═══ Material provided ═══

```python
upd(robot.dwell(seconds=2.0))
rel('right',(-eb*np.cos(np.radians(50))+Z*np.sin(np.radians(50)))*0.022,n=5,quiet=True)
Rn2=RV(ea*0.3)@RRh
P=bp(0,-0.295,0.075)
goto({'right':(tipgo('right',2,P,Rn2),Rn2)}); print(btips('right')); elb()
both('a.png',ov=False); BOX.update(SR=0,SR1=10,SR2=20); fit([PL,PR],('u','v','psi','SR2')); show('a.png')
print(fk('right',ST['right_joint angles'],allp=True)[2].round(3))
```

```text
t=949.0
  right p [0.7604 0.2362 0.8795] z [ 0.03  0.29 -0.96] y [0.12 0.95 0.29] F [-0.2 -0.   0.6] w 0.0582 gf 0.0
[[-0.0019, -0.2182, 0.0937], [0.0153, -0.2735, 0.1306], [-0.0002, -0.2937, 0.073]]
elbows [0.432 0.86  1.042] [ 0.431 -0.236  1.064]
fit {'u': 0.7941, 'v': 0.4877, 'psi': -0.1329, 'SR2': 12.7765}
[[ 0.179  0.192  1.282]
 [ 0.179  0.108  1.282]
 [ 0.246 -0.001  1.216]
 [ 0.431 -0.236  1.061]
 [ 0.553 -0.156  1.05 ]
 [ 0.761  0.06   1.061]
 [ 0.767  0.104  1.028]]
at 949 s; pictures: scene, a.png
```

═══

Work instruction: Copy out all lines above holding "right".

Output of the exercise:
rel('right',(-eb*np.cos(np.radians(50))+Z*np.sin(np.radians(50)))*0.022,n=5,quiet=True)
goto({'right':(tipgo('right',2,P,Rn2),Rn2)}); print(btips('right')); elb()
print(fk('right',ST['right_joint angles'],allp=True)[2].round(3))
  right p [0.7604 0.2362 0.8795] z [ 0.03  0.29 -0.96] y [0.12 0.95 0.29] F [-0.2 -0.   0.6] w 0.0582 gf 0.0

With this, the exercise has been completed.